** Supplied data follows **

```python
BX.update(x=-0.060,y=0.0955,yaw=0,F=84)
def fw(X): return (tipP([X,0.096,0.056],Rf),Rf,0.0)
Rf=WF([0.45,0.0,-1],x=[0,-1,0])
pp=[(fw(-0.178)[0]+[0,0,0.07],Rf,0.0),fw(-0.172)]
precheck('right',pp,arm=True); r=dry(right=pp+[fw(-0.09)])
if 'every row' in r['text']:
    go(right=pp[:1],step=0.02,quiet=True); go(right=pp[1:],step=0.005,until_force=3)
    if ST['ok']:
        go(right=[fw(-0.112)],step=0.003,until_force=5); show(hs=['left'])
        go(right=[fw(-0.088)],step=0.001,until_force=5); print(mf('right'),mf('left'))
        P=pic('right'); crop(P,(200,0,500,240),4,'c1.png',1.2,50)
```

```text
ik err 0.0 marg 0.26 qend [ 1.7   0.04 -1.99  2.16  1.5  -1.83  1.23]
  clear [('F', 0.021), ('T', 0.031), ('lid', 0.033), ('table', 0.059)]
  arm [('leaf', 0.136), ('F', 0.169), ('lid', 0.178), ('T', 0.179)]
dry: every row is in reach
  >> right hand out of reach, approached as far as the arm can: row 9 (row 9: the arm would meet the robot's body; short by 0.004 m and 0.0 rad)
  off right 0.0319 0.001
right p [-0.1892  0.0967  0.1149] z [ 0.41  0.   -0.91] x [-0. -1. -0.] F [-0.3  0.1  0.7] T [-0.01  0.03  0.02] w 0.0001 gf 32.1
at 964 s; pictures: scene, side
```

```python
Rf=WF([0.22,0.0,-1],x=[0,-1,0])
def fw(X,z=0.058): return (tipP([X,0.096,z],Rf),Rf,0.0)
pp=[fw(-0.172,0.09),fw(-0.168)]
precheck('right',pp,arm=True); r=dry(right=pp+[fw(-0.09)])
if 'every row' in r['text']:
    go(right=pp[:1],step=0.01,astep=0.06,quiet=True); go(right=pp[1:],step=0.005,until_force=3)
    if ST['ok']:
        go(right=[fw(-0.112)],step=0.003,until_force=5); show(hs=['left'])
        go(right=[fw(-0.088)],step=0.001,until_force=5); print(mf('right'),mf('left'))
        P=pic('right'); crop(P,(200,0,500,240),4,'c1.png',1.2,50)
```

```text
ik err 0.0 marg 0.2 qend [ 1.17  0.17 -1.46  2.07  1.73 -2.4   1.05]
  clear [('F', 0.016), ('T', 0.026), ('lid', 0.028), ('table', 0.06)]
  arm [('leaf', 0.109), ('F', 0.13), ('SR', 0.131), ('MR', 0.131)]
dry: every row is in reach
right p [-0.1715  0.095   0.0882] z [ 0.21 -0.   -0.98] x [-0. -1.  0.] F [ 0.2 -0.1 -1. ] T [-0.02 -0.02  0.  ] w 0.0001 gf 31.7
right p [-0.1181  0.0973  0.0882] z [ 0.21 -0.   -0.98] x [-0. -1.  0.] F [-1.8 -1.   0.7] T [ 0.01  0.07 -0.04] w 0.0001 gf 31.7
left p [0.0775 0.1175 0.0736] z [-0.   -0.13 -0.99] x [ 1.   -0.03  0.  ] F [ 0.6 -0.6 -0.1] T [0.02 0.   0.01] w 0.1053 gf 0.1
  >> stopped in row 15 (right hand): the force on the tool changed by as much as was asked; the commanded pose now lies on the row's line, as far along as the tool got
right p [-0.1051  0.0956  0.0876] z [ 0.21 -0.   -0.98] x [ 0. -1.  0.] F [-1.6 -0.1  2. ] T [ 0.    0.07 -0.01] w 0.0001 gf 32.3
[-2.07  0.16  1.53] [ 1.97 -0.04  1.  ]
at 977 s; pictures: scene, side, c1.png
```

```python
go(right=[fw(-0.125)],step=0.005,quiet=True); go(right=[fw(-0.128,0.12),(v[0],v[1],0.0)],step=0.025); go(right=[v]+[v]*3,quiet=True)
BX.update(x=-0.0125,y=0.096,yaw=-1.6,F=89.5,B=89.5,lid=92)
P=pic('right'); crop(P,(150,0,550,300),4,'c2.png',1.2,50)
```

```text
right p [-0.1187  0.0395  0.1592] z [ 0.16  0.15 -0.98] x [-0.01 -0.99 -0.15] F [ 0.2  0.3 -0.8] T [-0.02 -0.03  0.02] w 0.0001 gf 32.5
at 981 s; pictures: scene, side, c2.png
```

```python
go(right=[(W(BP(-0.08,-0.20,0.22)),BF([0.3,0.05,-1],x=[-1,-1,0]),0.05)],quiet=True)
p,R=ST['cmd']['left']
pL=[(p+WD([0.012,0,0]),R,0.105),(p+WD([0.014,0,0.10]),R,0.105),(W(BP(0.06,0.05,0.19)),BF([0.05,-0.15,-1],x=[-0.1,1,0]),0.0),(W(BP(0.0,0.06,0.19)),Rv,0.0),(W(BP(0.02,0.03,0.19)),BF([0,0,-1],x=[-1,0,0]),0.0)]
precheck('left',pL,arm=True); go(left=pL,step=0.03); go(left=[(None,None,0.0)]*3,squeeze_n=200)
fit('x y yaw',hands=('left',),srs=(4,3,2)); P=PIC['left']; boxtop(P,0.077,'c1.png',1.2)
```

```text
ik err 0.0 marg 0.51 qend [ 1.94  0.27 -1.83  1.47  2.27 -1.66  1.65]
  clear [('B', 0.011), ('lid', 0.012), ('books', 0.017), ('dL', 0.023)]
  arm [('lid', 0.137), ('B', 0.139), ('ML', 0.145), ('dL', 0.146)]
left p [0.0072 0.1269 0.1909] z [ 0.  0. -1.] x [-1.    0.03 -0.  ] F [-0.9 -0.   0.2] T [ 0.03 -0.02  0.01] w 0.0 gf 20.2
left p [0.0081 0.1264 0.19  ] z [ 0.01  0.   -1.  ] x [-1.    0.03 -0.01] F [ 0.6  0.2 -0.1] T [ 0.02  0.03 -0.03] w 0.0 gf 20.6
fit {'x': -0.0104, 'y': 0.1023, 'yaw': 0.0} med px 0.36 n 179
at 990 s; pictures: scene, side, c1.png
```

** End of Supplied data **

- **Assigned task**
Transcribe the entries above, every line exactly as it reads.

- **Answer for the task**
```python
BX.update(x=-0.060,y=0.0955,yaw=0,F=84)
def fw(X): return (tipP([X,0.096,0.056],Rf),Rf,0.0)
Rf=WF([0.45,0.0,-1],x=[0,-1,0])
pp=[(fw(-0.178)[0]+[0,0,0.07],Rf,0.0),fw(-0.172)]
precheck('right',pp,arm=True); r=dry(right=pp+[fw(-0.09)])
if 'every row' in r['text']:
    go(right=pp[:1],step=0.02,quiet=True); go(right=pp[1:],step=0.005,until_force=3)
    if ST['ok']:
        go(right=[fw(-0.112)],step=0.003,until_force=5); show(hs=['left'])
        go(right=[fw(-0.088)],step=0.001,until_force=5); print(mf('right'),mf('left'))
        P=pic('right'); crop(P,(200,0,500,240),4,'c1.png',1.2,50)
```

```text
ik err 0.0 marg 0.26 qend [ 1.7   0.04 -1.99  2.16  1.5  -1.83  1.23]
  clear [('F', 0.021), ('T', 0.031), ('lid', 0.033), ('table', 0.059)]
  arm [('leaf', 0.136), ('F', 0.169), ('lid', 0.178), ('T', 0.179)]
dry: every row is in reach
  >> right hand out of reach, approached as far as the arm can: row 9 (row 9: the arm would meet the robot's body; short by 0.004 m and 0.0 rad)
  off right 0.0319 0.001
right p [-0.1892  0.0967  0.1149] z [ 0.41  0.   -0.91] x [-0. -1. -0.] F [-0.3  0.1  0.7] T [-0.01  0.03  0.02] w 0.0001 gf 32.1
at 964 s; pictures: scene, side
```

```python
Rf=WF([0.22,0.0,-1],x=[0,-1,0])
def fw(X,z=0.058): return (tipP([X,0.096,z],Rf),Rf,0.0)
pp=[fw(-0.172,0.09),fw(-0.168)]
precheck('right',pp,arm=True); r=dry(right=pp+[fw(-0.09)])
if 'every row' in r['text']:
    go(right=pp[:1],step=0.01,astep=0.06,quiet=True); go(right=pp[1:],step=0.005,until_force=3)
    if ST['ok']:
        go(right=[fw(-0.112)],step=0.003,until_force=5); show(hs=['left'])
        go(right=[fw(-0.088)],step=0.001,until_force=5); print(mf('right'),mf('left'))
        P=pic('right'); crop(P,(200,0,500,240),4,'c1.png',1.2,50)
```

```text
ik err 0.0 marg 0.2 qend [ 1.17  0.17 -1.46  2.07  1.73 -2.4   1.05]
  clear [('F', 0.016), ('T', 0.026), ('lid', 0.028), ('table', 0.06)]
  arm [('leaf', 0.109), ('F', 0.13), ('SR', 0.131), ('MR', 0.131)]
dry: every row is in reach
right p [-0.1715  0.095   0.0882] z [ 0.21 -0.   -0.98] x [-0. -1.  0.] F [ 0.2 -0.1 -1. ] T [-0.02 -0.02  0.  ] w 0.0001 gf 31.7
right p [-0.1181  0.0973  0.0882] z [ 0.21 -0.   -0.98] x [-0. -1.  0.] F [-1.8 -1.   0.7] T [ 0.01  0.07 -0.04] w 0.0001 gf 31.7
left p [0.0775 0.1175 0.0736] z [-0.   -0.13 -0.99] x [ 1.   -0.03  0.  ] F [ 0.6 -0.6 -0.1] T [0.02 0.   0.01] w 0.1053 gf 0.1
  >> stopped in row 15 (right hand): the force on the tool changed by as much as was asked; the commanded pose now lies on the row's line, as far along as the tool got
right p [-0.1051  0.0956  0.0876] z [ 0.21 -0.   -0.98] x [ 0. -1.  0.] F [-1.6 -0.1  2. ] T [ 0.    0.07 -0.01] w 0.0001 gf 32.3
[-2.07  0.16  1.53] [ 1.97 -0.04  1.  ]
at 977 s; pictures: scene, side, c1.png
```

```python
go(right=[fw(-0.125)],step=0.005,quiet=True); go(right=[fw(-0.128,0.12),(v[0],v[1],0.0)],step=0.025); go(right=[v]+[v]*3,quiet=True)
BX.update(x=-0.0125,y=0.096,yaw=-1.6,F=89.5,B=89.5,lid=92)
P=pic('right'); crop(P,(150,0,550,300),4,'c2.png',1.2,50)
```

```text
right p [-0.1187  0.0395  0.1592] z [ 0.16  0.15 -0.98] x [-0.01 -0.99 -0.15] F [ 0.2  0.3 -0.8] T [-0.02 -0.03  0.02] w 0.0001 gf 32.5
at 981 s; pictures: scene, side, c2.png
```

```python
go(right=[(W(BP(-0.08,-0.20,0.22)),BF([0.3,0.05,-1],x=[-1,-1,0]),0.05)],quiet=True)
p,R=ST['cmd']['left']
pL=[(p+WD([0.012,0,0]),R,0.105),(p+WD([0.014,0,0.10]),R,0.105),(W(BP(0.06,0.05,0.19)),BF([0.05,-0.15,-1],x=[-0.1,1,0]),0.0),(W(BP(0.0,0.06,0.19)),Rv,0.0),(W(BP(0.02,0.03,0.19)),BF([0,0,-1],x=[-1,0,0]),0.0)]
precheck('left',pL,arm=True); go(left=pL,step=0.03); go(left=[(None,None,0.0)]*3,squeeze_n=200)
fit('x y yaw',hands=('left',),srs=(4,3,2)); P=PIC['left']; boxtop(P,0.077,'c1.png',1.2)
```

```text
ik err 0.0 marg 0.51 qend [ 1.94  0.27 -1.83  1.47  2.27 -1.66  1.65]
  clear [('B', 0.011), ('lid', 0.012), ('books', 0.017), ('dL', 0.023)]
  arm [('lid', 0.137), ('B', 0.139), ('ML', 0.145), ('dL', 0.146)]
left p [0.0072 0.1269 0.1909] z [ 0.  0. -1.] x [-1.    0.03 -0.  ] F [-0.9 -0.   0.2] T [ 0.03 -0.02  0.01] w 0.0 gf 20.2
left p [0.0081 0.1264 0.19  ] z [ 0.01  0.   -1.  ] x [-1.    0.03 -0.01] F [ 0.6  0.2 -0.1] T [ 0.02  0.03 -0.03] w 0.0 gf 20.6
fit {'x': -0.0104, 'y': 0.1023, 'yaw': 0.0} med px 0.36 n 179
at 990 s; pictures: scene, side, c1.png
```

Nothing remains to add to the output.